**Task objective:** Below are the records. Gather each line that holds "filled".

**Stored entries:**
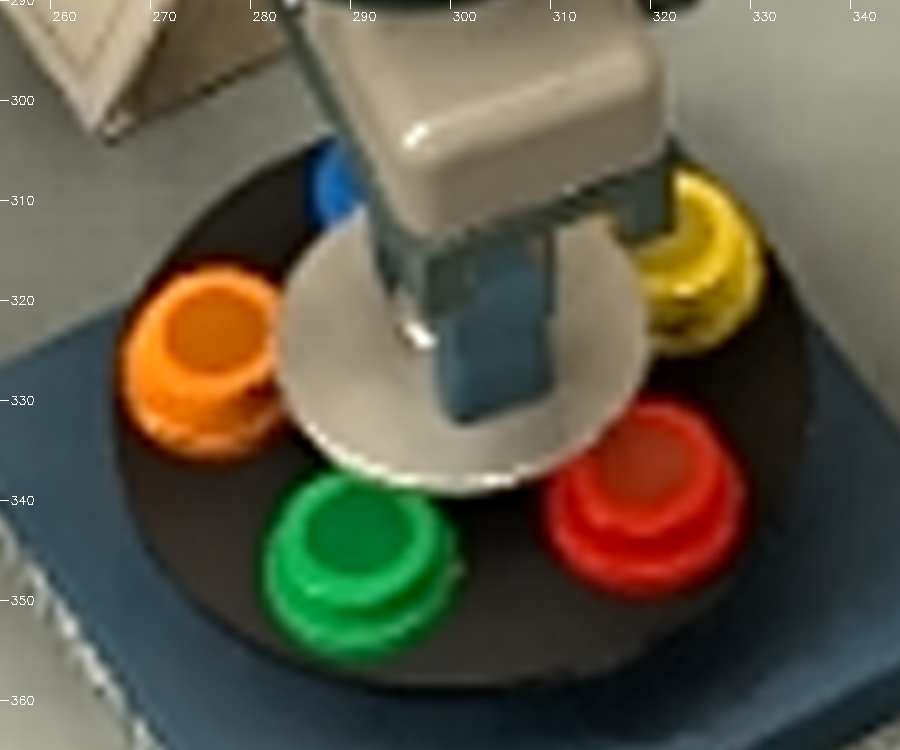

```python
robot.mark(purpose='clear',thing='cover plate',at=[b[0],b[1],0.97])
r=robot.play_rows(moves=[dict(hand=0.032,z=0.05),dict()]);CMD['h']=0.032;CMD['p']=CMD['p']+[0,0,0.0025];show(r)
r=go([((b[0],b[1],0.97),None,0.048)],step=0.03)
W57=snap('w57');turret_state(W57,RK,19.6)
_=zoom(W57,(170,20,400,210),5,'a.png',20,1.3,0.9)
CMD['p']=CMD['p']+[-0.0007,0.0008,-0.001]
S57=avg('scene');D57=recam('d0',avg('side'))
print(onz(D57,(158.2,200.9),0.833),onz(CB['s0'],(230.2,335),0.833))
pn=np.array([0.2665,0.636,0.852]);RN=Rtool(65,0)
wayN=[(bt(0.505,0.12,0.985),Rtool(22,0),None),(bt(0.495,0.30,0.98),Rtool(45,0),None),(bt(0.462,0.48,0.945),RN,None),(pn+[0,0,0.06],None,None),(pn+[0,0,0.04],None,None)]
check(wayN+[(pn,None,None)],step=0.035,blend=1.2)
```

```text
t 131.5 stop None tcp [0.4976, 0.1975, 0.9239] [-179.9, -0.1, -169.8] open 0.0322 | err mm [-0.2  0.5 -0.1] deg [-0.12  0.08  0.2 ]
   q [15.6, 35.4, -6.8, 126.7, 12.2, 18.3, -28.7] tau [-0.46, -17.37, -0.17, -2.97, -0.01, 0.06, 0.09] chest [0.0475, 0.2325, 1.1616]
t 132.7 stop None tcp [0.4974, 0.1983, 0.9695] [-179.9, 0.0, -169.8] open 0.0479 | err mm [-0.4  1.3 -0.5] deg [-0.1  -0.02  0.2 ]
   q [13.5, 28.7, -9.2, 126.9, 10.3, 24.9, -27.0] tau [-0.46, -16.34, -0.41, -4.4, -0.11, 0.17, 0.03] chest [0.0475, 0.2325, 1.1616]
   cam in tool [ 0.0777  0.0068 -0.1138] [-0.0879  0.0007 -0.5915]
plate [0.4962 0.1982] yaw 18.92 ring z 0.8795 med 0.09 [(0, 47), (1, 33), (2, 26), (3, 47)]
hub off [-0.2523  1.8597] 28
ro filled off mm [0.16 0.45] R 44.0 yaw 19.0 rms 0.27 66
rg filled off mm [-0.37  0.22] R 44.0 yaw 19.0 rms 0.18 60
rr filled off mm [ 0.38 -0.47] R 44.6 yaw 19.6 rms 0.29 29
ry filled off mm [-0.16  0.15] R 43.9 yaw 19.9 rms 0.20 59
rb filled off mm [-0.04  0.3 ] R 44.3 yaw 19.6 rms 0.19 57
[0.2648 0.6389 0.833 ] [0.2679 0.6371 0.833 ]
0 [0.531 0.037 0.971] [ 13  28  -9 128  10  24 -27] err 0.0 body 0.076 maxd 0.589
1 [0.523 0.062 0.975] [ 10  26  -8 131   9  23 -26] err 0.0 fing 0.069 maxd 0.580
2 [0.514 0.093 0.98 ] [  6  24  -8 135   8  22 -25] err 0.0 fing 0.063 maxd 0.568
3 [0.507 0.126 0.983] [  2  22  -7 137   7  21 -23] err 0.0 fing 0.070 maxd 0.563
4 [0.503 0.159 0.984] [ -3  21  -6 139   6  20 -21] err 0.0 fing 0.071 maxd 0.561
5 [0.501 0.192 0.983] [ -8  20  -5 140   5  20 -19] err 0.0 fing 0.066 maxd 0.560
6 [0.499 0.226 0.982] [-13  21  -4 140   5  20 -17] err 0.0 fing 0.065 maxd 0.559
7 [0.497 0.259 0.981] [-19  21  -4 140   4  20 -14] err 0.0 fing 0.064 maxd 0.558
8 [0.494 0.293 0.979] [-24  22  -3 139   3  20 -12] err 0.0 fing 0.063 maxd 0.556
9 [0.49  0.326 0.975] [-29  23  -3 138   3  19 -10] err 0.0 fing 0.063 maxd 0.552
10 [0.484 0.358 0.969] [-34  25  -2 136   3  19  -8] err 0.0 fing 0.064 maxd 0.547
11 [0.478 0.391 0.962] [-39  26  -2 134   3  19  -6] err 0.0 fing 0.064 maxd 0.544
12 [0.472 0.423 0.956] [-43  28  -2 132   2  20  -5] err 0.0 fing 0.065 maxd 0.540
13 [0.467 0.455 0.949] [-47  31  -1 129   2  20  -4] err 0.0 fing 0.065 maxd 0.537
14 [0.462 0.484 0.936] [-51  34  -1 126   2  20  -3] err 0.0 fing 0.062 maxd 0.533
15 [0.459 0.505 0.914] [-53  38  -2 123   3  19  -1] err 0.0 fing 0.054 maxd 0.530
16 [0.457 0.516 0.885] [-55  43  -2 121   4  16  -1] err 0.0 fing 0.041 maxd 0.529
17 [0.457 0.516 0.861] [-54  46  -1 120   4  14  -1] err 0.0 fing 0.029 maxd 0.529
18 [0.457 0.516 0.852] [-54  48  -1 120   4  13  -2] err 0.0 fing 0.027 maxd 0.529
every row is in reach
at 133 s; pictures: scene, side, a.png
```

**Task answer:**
ro filled off mm [0.16 0.45] R 44.0 yaw 19.0 rms 0.27 66
rg filled off mm [-0.37  0.22] R 44.0 yaw 19.0 rms 0.18 60
rr filled off mm [ 0.38 -0.47] R 44.6 yaw 19.6 rms 0.29 29
ry filled off mm [-0.16  0.15] R 43.9 yaw 19.9 rms 0.20 59
rb filled off mm [-0.04  0.3 ] R 44.3 yaw 19.6 rms 0.19 57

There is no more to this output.